Fruitcake always mysteriously shows up on the dessert table during the holidays. My question is why. Why does this loaf of smashed fruit—and is that bread?—end up on the same table with the delectable desserts?

Fruitcake always mysteriously shows up on the dessert table during the holidays. My question is why. Why does this loaf of smashed fruit—and is that bread?—end up on the same table with the delectable desserts? Year after year, it’s always there staring you down, making you wonder what it is, what it tastes like and what if it’s left over from last year.

Who eats it, anyway?

Apparently, some people do. Why else would it be on shelves each year?

Now the real question: What is in a fruitcake?

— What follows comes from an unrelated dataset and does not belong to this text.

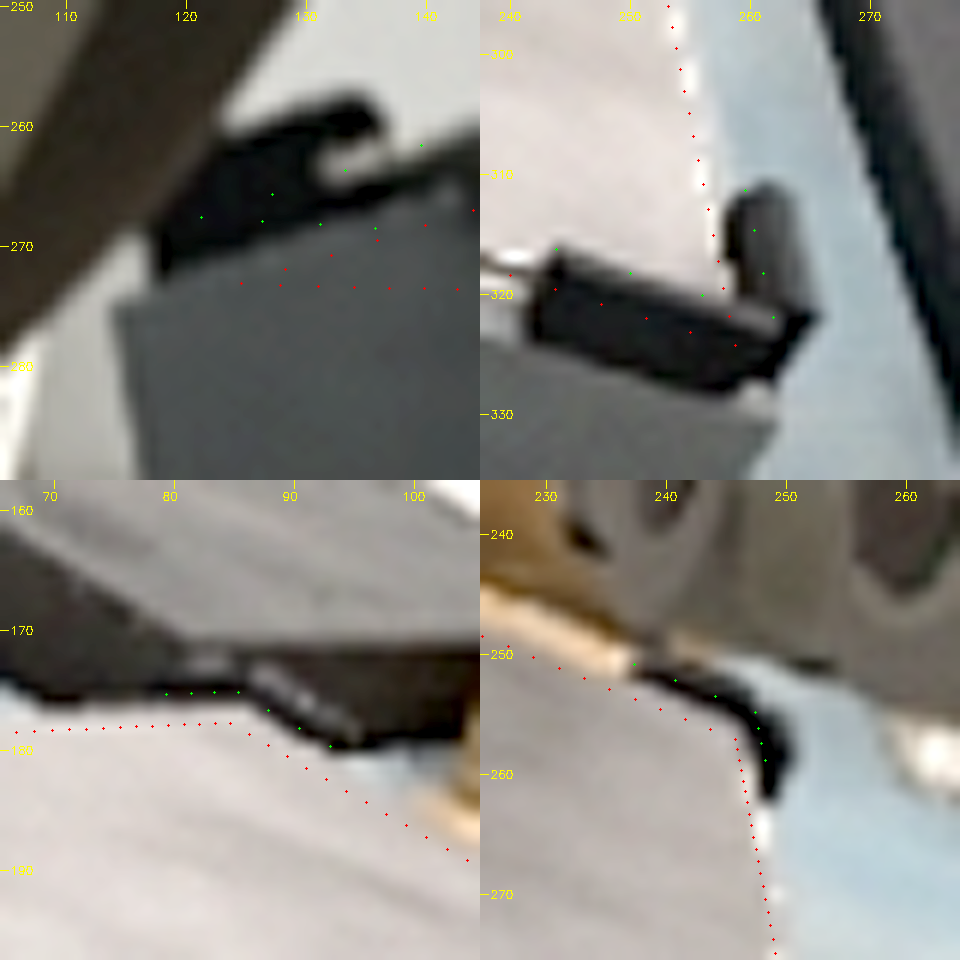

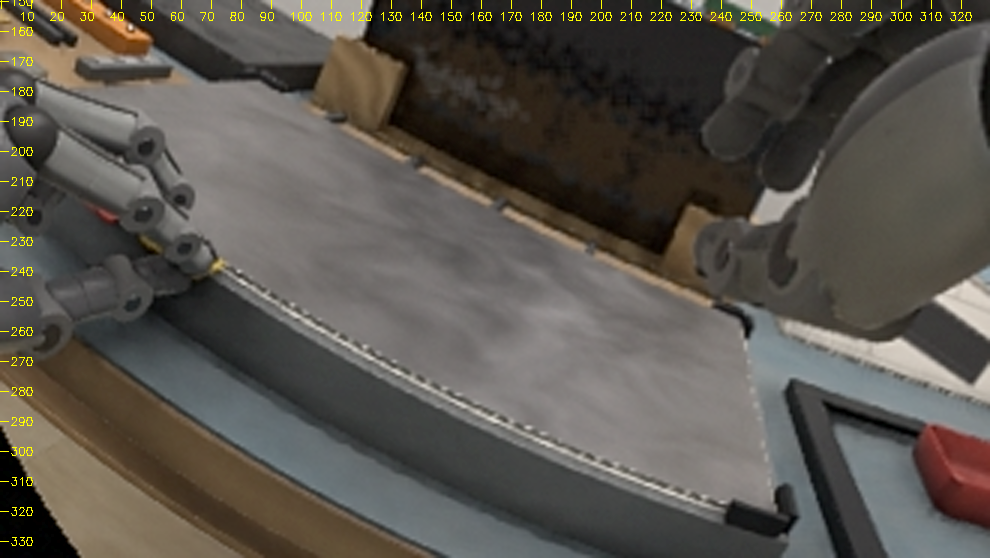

This fruitcake has golden raisins, enriched flour bleached, water, sugar, corn syrup, walnut pieces, pecan pieces, cherries, partially hydrogenated soybean and cottonseed oils, pineapple, eggs, orange peel, dehydrated papaya, high fructose corn syrup and less than 2 percent of a bunch of hard to pronounce words.

Sounds tasty, right?

Not so much!

With 480 calories per serving of fruitcake, it doesn’t sound very mouthwatering to me. Cookies sound like a much more appetizing choice.

If you do voluntarily choose to eat fruitcake—instead of gifting, or regifting it—cheers to you! You’re a brave soul. OK, that may be a bit dramatic, but you get the point.